El núcleo de esta perspectiva recoge la tensión entre ciencia y política, intentando eludir, sus manifestaciones funestas, con un planteamiento democrático crítico. Ese planteamiento tiene que ver con la minimización, relativización del papel del planificador, el desplazamiento de la autonomización de la instancia planificadora, (4) lo que supone una actitud frente al complejo de la ciencia que contiene los siguientes elementos: la ireductibilidad del trabajo científico, esto es, la ilusión de un matrimonio funesto entre la ciencia y el poder; además, el respeto por las iniciativas de los centros de investigación y el conocimiento de las propias limitaciones de la instancia planificadora.

Otro rasgo es el de concebir el proceso de intervención en el ámbito de la ciencia como un proceso de información-comunicación-participación y no como un intento de disciplinar la realidad; así, no sólo se disminuye la ya referida autonomización de la planificación, sino que además se produce un proceso de sinceración de las relaciones en el interior de la política científica. En efecto, ya hemos comentado los escamoteos y ambigüedades de la formación y dinámica de la política científica: el complejo de la ciencia queda atrapado entre el discurso sobre la utilidad de la ciencia, sus exigencias financieras y la presencia de los “policy makers”; del otro lado, el Estado exige la demostración de utilidad de la actividad científica y, al mismo tiempo, no demanda de la ciencia más que su presencia retórica Concibiendo la intervención estatal como proceso de información, como una actividad de coordinación de múltiples iniciativas, con la participación de los grupos sociales involucrados, el encuentro entre política y ciencia deja de ser la oscura dialéctica demostración-imposición, para permitir la construcción de un espacio si no común, al menos de diálogo e intercambio.

2. Estrechamente ligado a los anterior hagamos una referencia acerca de la expresión institucional de la política científica. Un común denominador de la institucionalización de la relación entre la política y la ciencia es lo que podríamos llamar la mitología del centralismo: criatura de los tiempos modernos que bajo el padrinazgo de la OECD, la UNESCO y, entre nosotros, la OEA, intenta ordenar el caos mediante la instalación de un Centro Ductor que todo lo ordena, todo lo decide.

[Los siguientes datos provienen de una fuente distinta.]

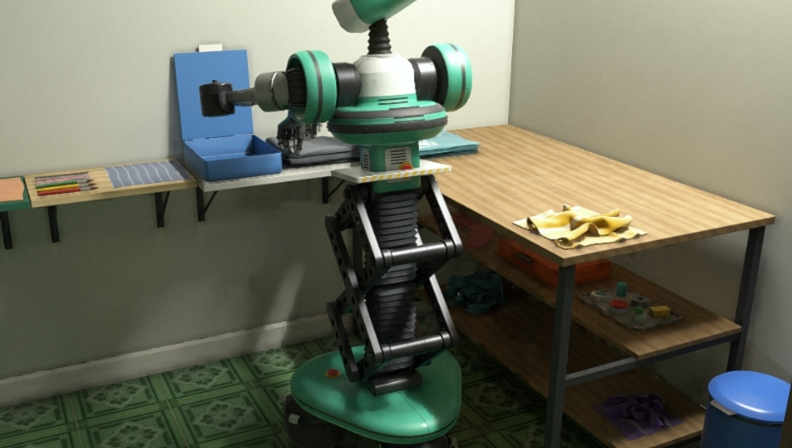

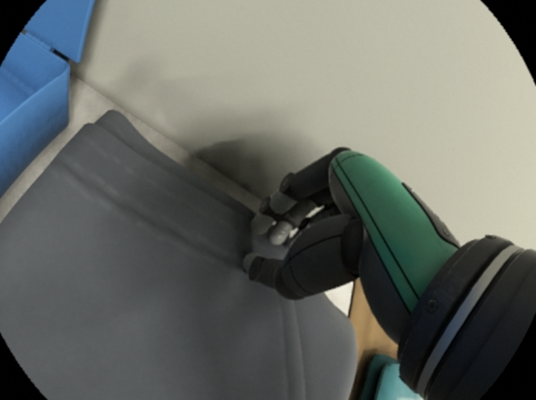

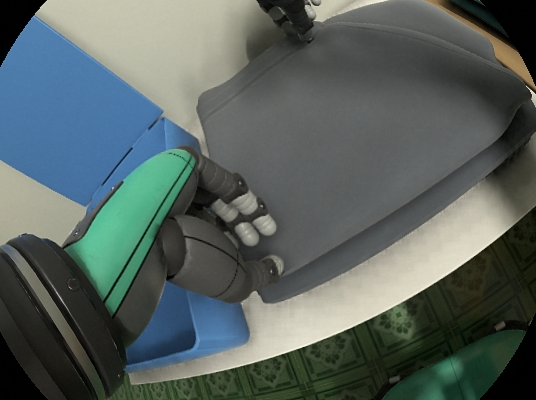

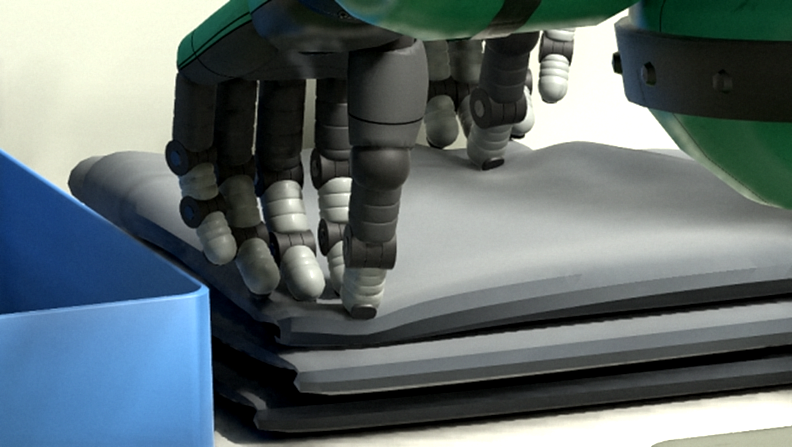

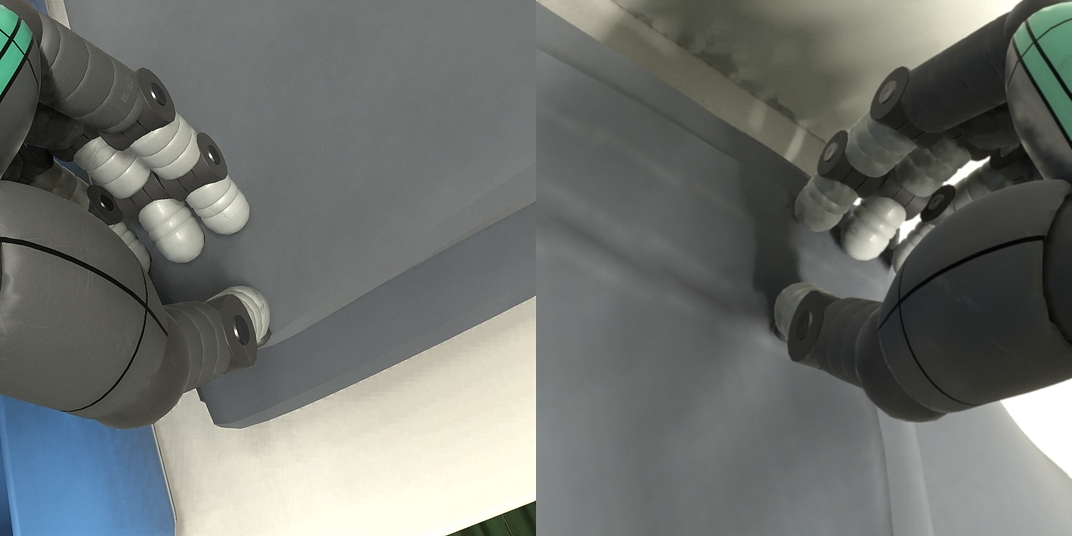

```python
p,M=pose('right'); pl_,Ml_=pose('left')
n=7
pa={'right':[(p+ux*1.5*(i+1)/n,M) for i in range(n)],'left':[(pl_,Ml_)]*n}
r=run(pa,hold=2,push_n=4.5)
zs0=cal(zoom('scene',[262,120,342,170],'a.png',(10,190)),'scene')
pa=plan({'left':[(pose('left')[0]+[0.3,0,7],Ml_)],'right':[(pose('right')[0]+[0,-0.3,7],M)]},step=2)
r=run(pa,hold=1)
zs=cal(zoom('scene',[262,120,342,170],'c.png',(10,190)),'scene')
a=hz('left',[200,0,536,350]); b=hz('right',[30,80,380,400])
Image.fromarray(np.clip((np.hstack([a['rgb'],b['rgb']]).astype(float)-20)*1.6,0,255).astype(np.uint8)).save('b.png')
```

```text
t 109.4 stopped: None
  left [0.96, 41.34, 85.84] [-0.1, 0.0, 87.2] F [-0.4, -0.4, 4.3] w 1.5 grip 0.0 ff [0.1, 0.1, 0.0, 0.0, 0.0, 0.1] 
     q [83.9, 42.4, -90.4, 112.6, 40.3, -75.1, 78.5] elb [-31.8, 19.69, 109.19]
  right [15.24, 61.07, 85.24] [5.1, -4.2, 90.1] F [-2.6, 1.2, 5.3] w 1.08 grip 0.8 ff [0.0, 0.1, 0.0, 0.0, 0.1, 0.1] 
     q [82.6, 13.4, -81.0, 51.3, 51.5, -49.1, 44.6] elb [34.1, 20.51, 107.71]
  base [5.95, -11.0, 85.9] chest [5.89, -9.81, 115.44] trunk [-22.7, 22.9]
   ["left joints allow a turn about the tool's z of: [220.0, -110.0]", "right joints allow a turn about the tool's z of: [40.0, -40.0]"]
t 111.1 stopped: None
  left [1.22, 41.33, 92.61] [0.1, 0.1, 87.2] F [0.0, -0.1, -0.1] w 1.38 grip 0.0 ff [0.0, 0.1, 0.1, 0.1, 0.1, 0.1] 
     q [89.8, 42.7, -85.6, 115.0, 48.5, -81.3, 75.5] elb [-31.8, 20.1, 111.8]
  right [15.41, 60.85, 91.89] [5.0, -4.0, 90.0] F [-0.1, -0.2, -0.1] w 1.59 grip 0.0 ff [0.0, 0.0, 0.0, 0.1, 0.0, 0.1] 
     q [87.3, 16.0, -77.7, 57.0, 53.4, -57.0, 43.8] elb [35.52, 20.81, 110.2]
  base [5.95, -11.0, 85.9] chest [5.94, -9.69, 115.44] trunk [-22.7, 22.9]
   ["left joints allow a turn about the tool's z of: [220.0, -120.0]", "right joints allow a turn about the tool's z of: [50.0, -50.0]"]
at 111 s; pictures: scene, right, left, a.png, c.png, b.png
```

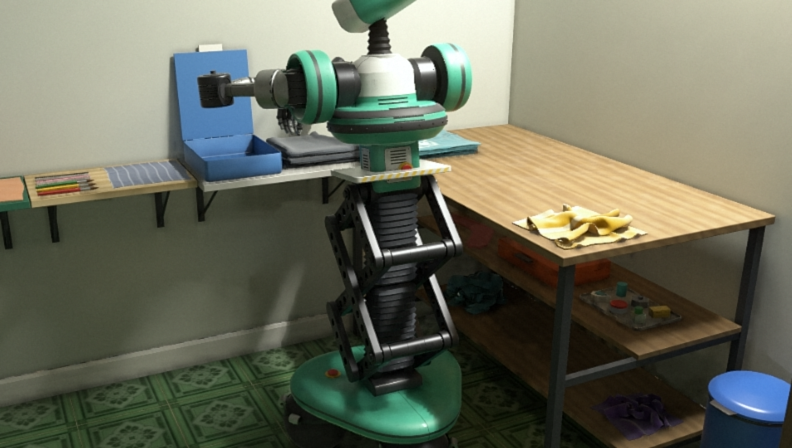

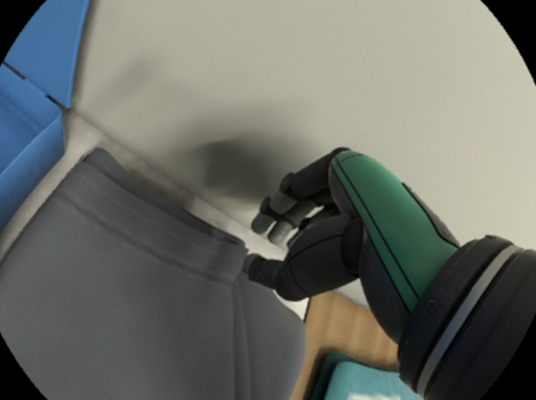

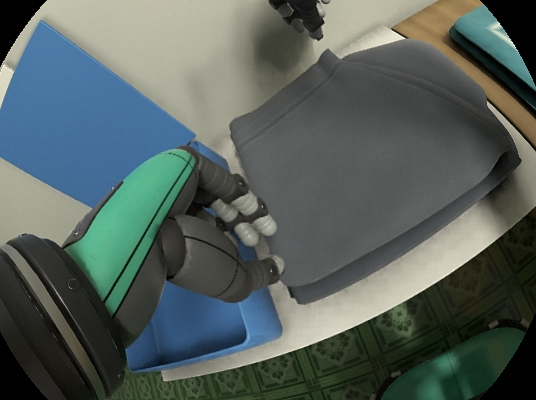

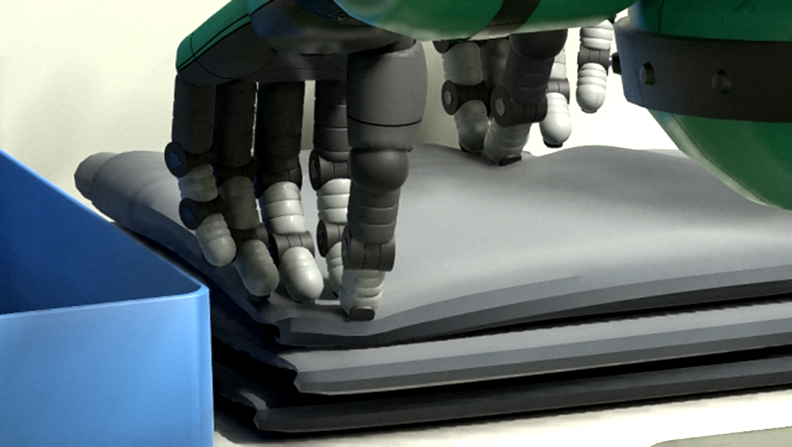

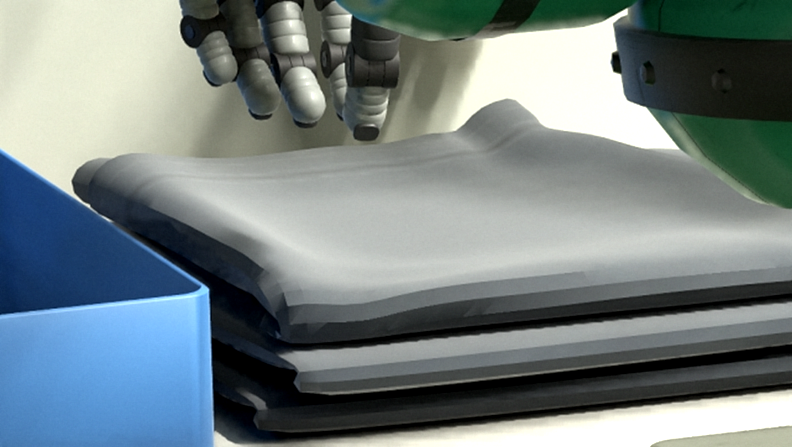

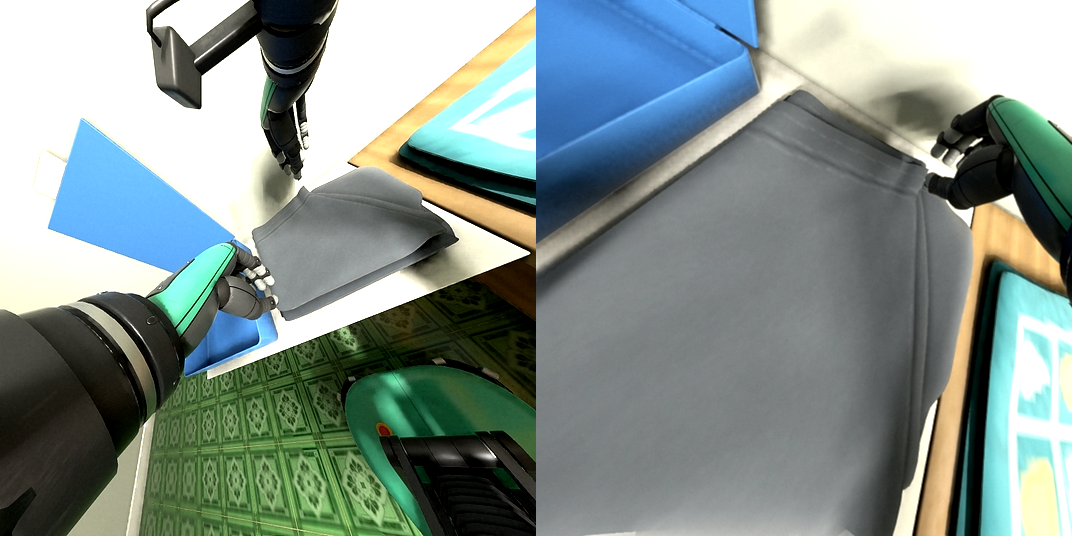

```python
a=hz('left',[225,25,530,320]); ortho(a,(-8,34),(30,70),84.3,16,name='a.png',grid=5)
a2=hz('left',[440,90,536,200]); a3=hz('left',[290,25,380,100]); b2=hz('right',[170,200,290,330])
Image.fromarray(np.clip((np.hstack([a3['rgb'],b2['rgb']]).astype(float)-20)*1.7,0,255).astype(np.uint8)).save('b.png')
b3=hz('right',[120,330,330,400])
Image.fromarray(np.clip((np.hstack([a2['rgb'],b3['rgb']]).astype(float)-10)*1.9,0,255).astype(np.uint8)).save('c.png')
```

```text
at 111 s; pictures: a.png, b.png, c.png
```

Indudablemente que tal mitología proviene de las doctrinas del intervencionismo estatal y que se aplica a todos los campos, pero a nosotros nos interesa destacar su uso e implantación generalizados en el campo de la política científica, zona en donde es aceptada y promovida como si fuera la organización natural. #####??? los nuestros.

Efectivamente, se puede imaginar lo complejo del asunto: coordinar, programar, realizar actividades en torno a una política para la ciencia en países sin tradición científica, con Estados poco modernos, con poca o ninguna coherencia institucional. En tal contexto, quizás, emergía como única solución organizacional las recomendaciones de los organismos internacionales en torno a la creación de instituciones centrales, asociadas a las esferas más altas del poder político, concentradoras de recursos, capacidades y de decisión. Así nacen los CONICITS en América Latina.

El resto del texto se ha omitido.